Problemas vão de água insuficiente para os alunos a equipamentos de informática sem utilização há um ano

MPEduc: Ministério Público inicia fiscalização de escolas públicas de Rio Brilhante

Aula de educação física à sombra de árvore: quadra de esportes não tem cobertura. Foto: Luciano Lopes da Costa PR/MS

O Ministério Público Federal (MPF) e o Ministério Público de Mato Grosso do Sul (MP/MS) continuaram as ações visando o desenvolvimento da educação básica em escolas públicas do estado. Nesta quarta-feira (23), foi realizada uma audiência pública em Rio Brilhante, município distante 160 km de Campo Grande. O debate ocorreu na Câmara Municipal, com cerca de 250 participantes, entre professores, diretores e pais de alunos.

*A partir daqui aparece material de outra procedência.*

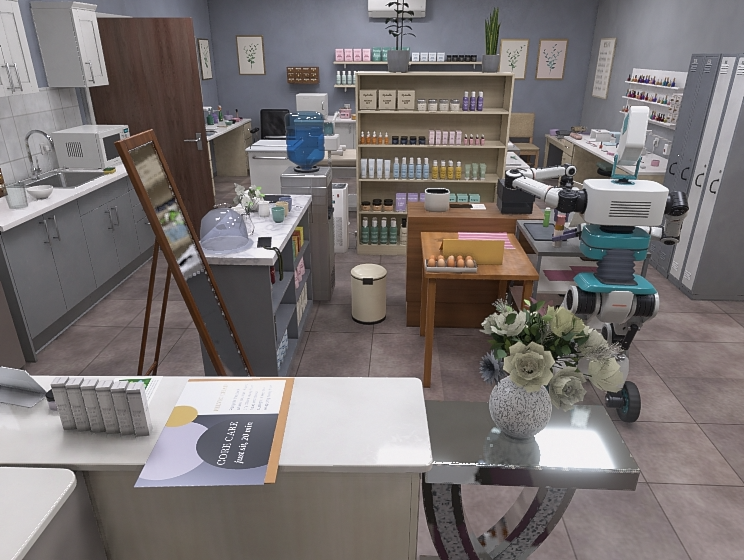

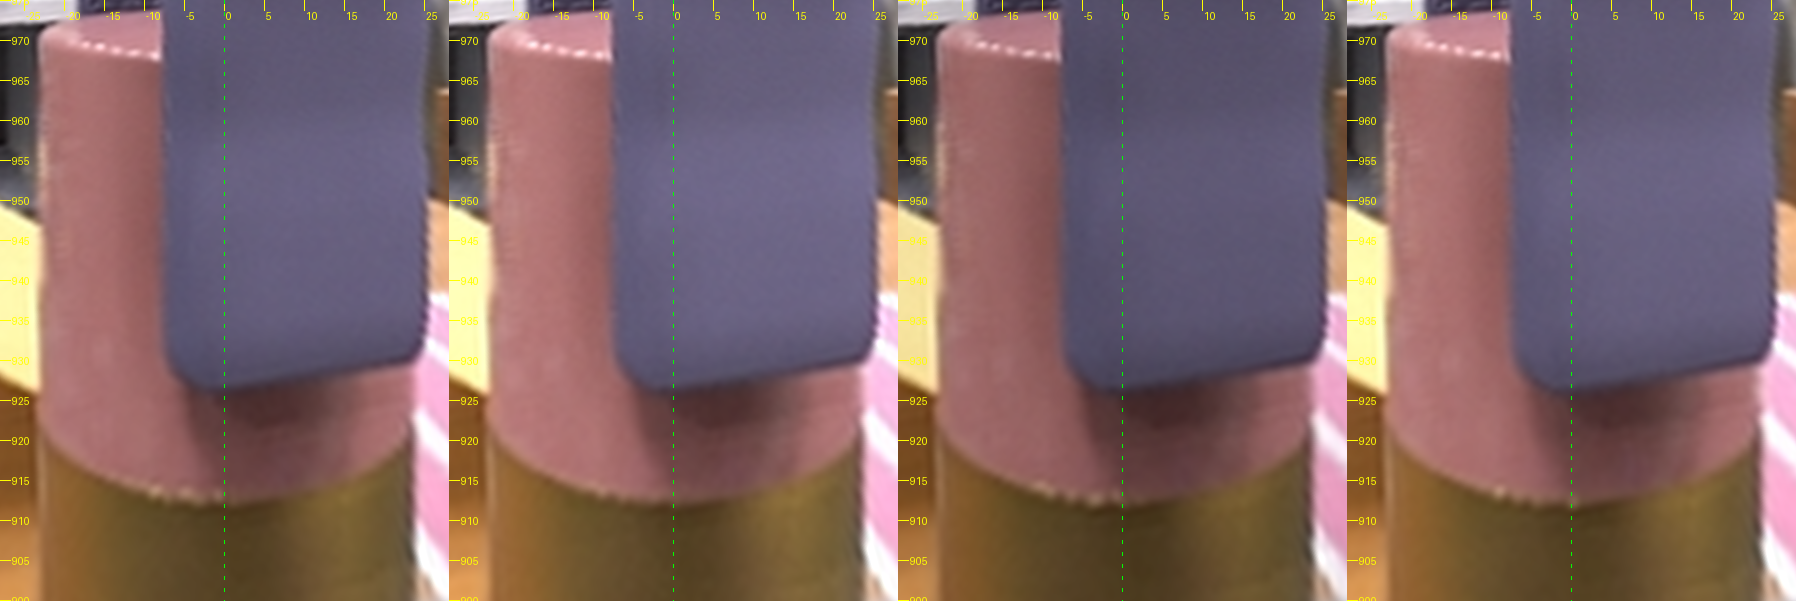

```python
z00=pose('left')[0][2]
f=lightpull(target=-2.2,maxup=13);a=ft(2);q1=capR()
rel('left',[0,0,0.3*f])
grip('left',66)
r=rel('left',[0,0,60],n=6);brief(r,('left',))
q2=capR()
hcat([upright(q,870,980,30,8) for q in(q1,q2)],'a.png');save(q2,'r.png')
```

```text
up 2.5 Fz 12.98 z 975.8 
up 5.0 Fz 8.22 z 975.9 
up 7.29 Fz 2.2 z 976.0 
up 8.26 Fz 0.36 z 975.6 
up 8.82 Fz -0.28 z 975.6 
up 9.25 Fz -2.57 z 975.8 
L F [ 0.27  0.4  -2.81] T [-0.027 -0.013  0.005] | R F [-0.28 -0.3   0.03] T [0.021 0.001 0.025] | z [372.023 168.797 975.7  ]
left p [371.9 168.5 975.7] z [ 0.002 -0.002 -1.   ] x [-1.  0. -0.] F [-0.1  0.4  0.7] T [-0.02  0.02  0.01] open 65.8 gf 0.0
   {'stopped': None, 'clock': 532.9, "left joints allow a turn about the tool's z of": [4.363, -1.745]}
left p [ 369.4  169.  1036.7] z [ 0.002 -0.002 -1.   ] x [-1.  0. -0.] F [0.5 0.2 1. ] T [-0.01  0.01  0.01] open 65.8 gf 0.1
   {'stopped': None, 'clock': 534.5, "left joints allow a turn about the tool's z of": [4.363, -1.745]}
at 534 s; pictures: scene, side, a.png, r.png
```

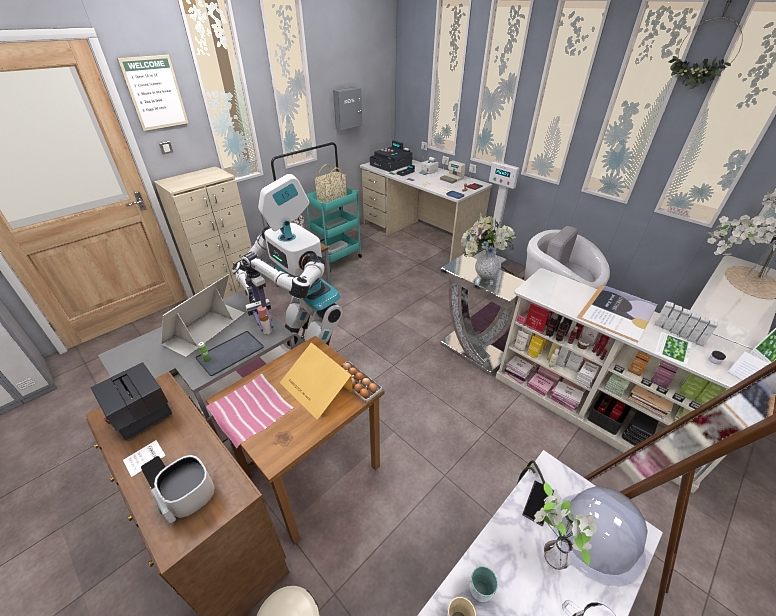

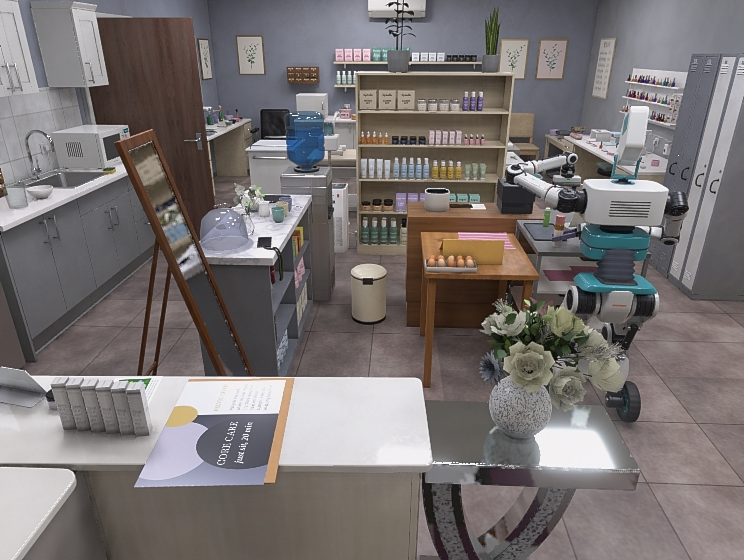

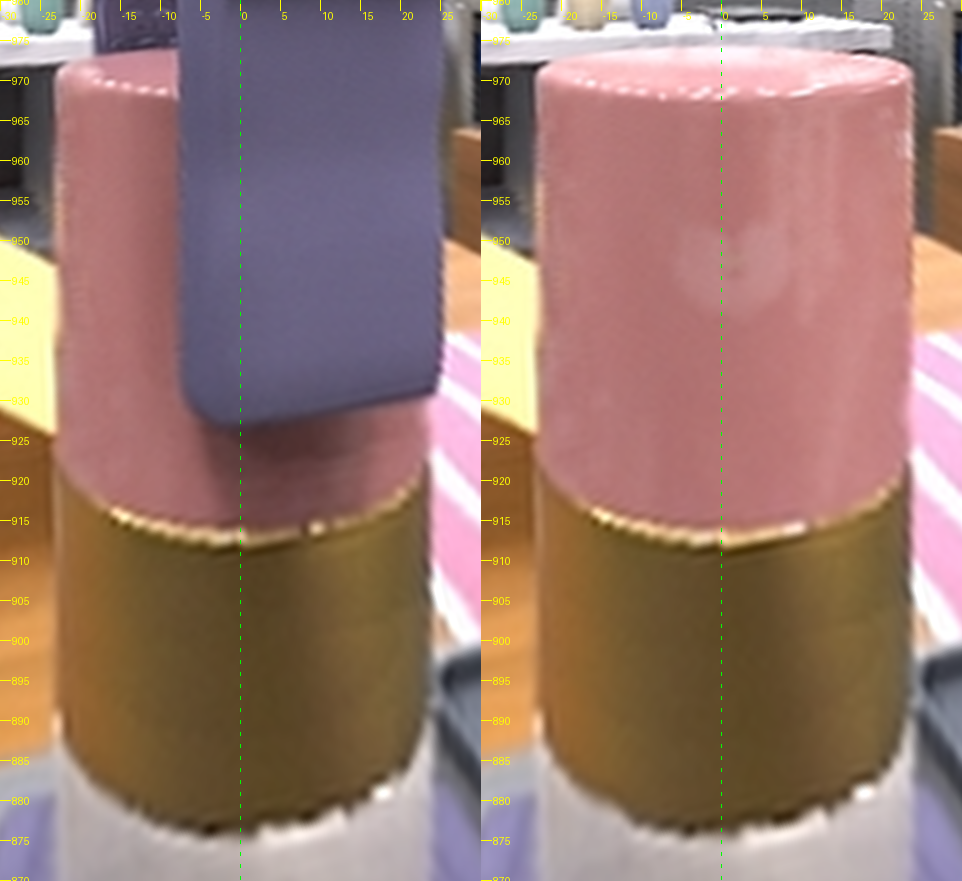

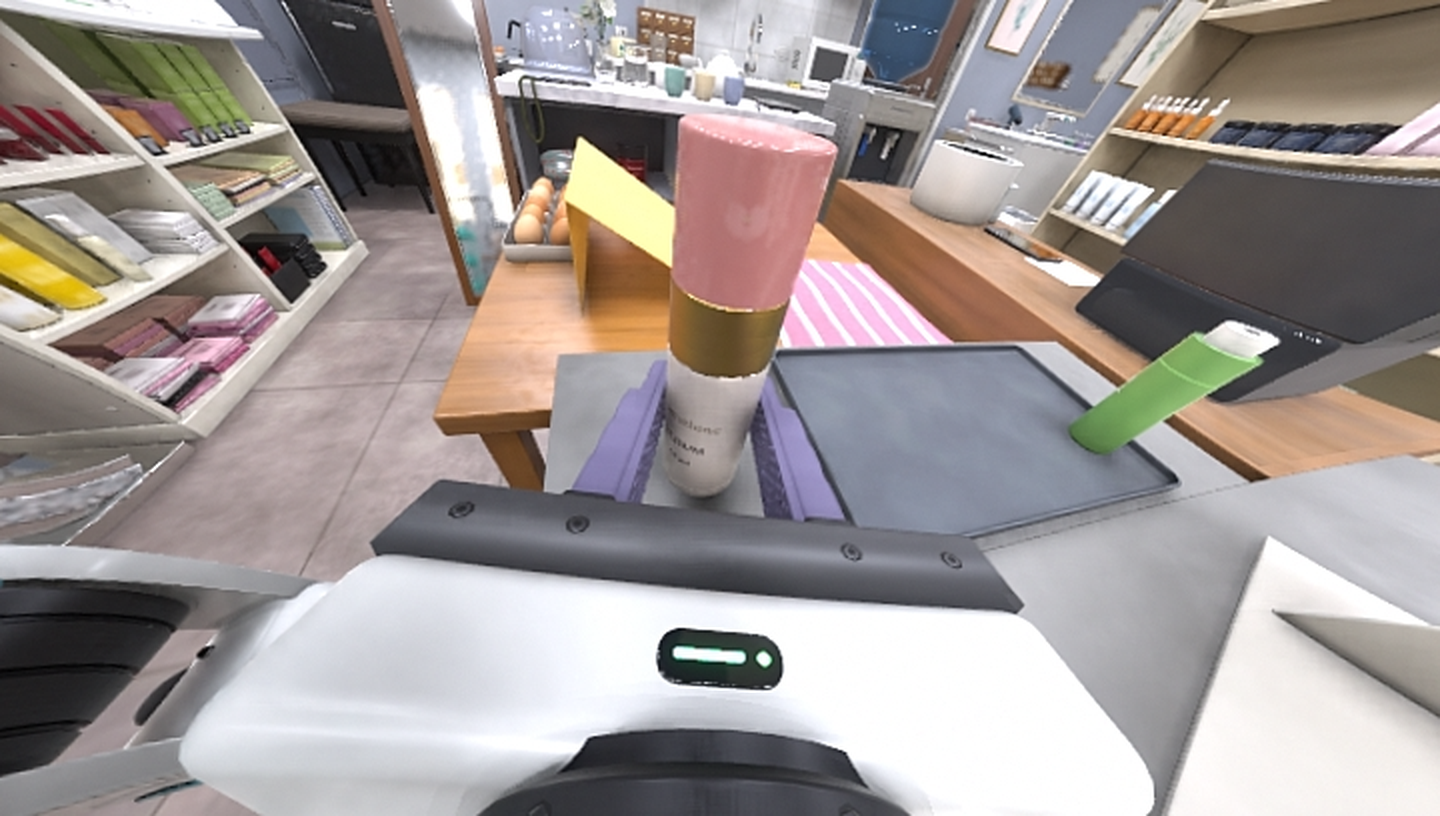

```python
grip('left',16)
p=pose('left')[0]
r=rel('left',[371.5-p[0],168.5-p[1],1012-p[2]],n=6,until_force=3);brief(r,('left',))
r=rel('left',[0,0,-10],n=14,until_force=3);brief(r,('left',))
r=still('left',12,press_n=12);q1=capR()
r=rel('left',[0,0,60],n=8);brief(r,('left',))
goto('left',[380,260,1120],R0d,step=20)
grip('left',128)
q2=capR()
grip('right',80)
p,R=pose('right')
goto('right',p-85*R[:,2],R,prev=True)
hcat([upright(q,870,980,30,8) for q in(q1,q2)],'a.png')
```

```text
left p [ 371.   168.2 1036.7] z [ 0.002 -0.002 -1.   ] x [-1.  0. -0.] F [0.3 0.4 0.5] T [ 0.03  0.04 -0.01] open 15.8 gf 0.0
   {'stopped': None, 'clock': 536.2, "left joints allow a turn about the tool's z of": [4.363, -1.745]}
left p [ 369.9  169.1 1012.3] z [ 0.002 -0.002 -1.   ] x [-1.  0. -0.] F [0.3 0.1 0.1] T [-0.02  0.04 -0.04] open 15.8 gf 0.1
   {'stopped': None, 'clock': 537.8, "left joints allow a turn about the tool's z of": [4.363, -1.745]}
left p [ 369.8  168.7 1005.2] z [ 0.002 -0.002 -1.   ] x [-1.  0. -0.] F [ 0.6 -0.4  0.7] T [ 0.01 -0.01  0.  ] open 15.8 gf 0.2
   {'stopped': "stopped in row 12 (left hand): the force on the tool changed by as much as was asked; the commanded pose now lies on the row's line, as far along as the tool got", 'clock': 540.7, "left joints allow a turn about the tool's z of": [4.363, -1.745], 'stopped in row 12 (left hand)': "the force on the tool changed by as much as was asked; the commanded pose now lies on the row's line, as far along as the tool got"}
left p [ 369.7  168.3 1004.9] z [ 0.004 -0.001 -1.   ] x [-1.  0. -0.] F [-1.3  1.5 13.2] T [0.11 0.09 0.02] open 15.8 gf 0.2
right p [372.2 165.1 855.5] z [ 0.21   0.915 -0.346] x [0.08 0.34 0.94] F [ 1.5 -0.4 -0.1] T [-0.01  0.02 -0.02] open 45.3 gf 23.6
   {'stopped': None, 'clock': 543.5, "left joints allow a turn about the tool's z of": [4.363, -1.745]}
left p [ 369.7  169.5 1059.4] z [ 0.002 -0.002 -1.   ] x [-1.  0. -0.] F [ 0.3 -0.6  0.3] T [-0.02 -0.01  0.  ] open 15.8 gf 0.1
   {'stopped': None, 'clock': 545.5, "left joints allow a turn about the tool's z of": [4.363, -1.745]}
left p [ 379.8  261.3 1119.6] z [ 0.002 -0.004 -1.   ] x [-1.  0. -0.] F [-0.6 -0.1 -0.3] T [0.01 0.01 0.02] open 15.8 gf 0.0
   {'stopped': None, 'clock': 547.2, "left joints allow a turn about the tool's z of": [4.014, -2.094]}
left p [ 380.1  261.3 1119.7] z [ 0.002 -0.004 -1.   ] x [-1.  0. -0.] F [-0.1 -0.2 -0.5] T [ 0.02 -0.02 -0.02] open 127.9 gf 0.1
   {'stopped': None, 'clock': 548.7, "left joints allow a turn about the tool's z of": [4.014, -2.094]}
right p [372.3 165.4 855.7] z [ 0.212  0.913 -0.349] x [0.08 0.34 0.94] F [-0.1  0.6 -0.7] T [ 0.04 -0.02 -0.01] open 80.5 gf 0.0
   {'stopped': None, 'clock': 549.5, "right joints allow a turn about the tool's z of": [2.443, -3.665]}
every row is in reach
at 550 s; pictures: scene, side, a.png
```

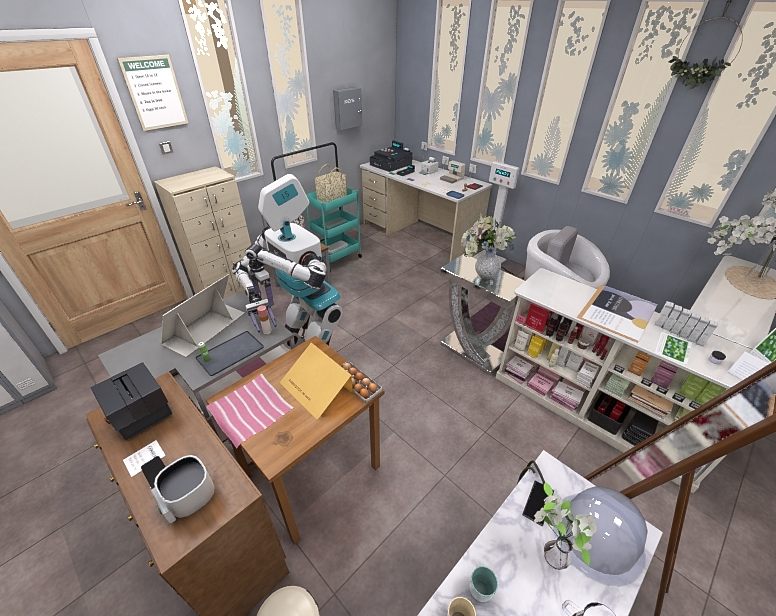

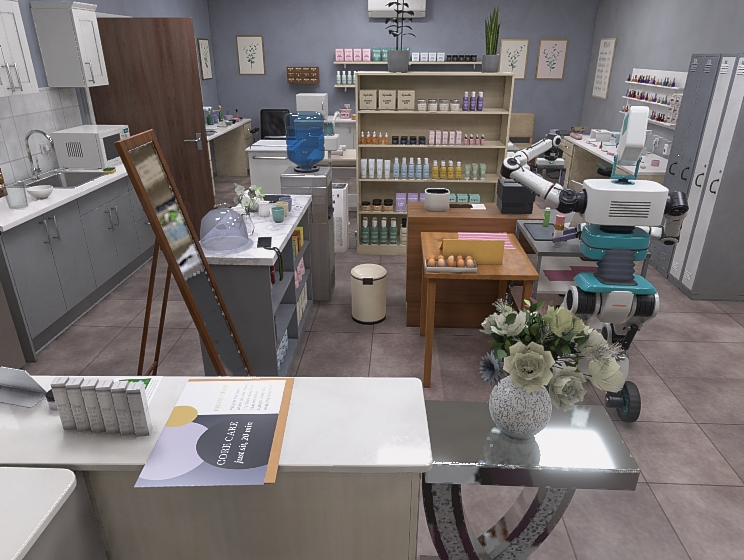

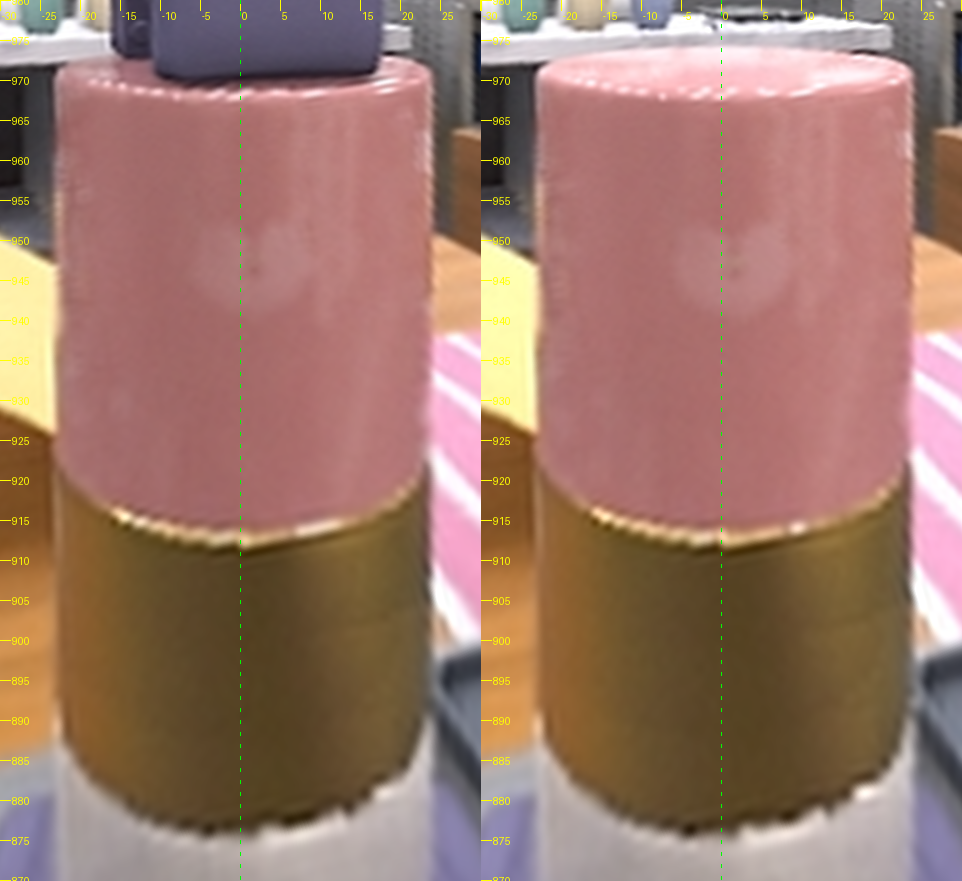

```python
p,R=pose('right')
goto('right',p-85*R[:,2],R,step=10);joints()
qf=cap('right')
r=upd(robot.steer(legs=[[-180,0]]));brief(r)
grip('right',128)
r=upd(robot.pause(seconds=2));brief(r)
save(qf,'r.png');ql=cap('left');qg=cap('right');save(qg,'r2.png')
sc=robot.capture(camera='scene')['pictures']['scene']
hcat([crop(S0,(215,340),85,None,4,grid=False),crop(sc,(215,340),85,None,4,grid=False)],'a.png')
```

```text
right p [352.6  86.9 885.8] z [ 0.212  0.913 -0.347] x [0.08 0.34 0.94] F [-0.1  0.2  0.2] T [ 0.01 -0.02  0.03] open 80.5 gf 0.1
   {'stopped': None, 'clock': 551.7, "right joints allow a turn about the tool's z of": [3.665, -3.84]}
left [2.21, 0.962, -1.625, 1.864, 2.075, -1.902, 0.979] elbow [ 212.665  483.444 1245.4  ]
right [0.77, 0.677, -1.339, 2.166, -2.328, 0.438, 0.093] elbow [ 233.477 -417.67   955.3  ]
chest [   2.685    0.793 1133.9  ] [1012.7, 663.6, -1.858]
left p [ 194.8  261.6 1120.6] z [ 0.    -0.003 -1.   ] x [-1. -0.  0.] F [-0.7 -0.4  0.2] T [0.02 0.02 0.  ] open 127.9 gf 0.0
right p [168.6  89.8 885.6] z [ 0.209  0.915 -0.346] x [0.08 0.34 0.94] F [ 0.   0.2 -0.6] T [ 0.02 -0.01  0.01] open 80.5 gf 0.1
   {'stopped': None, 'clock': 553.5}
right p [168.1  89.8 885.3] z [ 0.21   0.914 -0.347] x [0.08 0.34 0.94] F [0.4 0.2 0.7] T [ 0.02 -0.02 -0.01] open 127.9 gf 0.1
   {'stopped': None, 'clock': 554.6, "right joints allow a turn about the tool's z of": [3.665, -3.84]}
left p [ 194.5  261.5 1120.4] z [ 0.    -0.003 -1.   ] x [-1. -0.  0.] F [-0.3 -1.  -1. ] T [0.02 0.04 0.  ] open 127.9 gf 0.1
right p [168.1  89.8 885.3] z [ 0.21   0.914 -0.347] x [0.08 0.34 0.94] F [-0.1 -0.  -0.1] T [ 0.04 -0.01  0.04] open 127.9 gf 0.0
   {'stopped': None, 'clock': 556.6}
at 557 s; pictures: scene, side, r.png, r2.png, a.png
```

Também foram realizadas vistorias em duas escolas. 

Entre os principais problemas levantados na audiência, estavam a indisciplina dos alunos e o despreparo dos professores para lidar com a situação. Também foi verificado que os alunos da Escola Estadual Etalívio Pereira Martins ficaram três dias consecutivos sem aula por falta de água. Na quinta-feira (24), o grupo formado pelo procurador da República Pedro Gabriel Siqueira Gonçalves, pela promotora de Justiça Rosalina Cruz Cavagnolli, representantes da OAB e servidores do MP/MS e MPF realizou vistorias em duas escolas.

A primeira ocorreu na Escola Municipal Rural Artur Tavares de Melo, a 70 km de Rio Brilhante. O grupo constatou a inexistência de muros, de cobertura na quadra de esportes, de ar-condicionado nas salas e de sinalização que auxilie na localização da escola. Também, em algumas dependências da parte desativada da escola, existem buracos nos telhados e acúmulo de entulho, servindo de abrigo a animais peçonhentos. Há a necessidade de limpeza do gramado, de reforçar a manutenção dos ventiladores de teto já instalados e de delimitar o estacionamento para ônibus escolar para fins de embarque e desembarque.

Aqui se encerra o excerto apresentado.